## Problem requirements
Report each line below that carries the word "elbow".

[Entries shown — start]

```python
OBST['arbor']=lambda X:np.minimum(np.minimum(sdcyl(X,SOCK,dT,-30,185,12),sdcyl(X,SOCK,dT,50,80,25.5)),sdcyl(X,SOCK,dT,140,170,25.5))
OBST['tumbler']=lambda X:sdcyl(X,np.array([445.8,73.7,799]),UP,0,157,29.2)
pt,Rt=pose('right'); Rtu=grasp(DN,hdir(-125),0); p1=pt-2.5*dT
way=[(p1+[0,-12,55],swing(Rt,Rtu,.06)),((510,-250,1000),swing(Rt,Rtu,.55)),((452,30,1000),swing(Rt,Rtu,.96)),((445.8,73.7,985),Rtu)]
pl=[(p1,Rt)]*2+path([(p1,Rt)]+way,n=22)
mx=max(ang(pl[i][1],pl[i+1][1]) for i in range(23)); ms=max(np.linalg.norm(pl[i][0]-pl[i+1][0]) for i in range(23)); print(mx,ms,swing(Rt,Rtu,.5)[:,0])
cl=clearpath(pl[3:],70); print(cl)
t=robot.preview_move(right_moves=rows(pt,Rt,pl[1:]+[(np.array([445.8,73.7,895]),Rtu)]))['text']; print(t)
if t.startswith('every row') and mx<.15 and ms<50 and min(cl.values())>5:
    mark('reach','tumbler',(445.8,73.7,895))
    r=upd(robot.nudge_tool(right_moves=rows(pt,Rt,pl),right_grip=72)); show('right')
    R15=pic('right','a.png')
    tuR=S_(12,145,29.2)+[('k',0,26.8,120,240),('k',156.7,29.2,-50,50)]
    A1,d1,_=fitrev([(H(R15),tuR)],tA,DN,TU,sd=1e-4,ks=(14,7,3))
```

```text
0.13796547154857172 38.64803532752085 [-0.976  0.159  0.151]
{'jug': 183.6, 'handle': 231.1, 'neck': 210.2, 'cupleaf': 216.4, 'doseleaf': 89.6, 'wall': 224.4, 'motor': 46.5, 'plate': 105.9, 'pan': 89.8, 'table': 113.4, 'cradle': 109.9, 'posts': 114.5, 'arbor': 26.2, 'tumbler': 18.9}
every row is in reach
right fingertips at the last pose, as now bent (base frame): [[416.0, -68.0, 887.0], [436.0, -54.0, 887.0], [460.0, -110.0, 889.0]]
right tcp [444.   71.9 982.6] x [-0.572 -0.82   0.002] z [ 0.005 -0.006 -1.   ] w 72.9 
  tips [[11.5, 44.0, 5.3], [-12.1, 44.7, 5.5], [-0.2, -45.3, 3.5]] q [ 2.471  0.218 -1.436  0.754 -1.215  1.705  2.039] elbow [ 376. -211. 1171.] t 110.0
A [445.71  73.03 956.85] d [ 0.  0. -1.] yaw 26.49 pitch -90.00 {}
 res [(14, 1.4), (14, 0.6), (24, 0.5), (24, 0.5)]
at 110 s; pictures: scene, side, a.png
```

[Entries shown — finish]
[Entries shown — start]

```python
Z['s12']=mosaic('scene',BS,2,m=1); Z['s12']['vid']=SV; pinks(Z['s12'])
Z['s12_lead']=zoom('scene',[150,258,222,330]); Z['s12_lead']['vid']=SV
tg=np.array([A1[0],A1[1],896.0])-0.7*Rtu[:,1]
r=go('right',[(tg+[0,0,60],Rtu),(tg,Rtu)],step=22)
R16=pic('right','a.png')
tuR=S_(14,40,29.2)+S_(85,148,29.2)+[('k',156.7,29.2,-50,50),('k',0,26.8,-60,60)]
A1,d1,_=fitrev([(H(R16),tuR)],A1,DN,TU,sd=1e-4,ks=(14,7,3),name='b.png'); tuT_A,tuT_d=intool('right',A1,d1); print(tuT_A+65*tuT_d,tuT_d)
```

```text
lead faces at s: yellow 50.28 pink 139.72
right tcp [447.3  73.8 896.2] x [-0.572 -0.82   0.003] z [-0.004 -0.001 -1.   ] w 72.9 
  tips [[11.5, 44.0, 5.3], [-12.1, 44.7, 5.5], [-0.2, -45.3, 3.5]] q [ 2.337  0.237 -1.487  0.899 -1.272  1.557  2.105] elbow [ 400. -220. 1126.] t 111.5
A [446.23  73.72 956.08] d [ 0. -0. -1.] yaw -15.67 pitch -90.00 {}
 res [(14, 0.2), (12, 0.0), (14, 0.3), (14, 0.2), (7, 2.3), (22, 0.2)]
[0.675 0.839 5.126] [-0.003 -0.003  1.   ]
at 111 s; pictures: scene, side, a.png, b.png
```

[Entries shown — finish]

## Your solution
  tips [[11.5, 44.0, 5.3], [-12.1, 44.7, 5.5], [-0.2, -45.3, 3.5]] q [ 2.471  0.218 -1.436  0.754 -1.215  1.705  2.039] elbow [ 376. -211. 1171.] t 110.0
  tips [[11.5, 44.0, 5.3], [-12.1, 44.7, 5.5], [-0.2, -45.3, 3.5]] q [ 2.337  0.237 -1.487  0.899 -1.272  1.557  2.105] elbow [ 400. -220. 1126.] t 111.5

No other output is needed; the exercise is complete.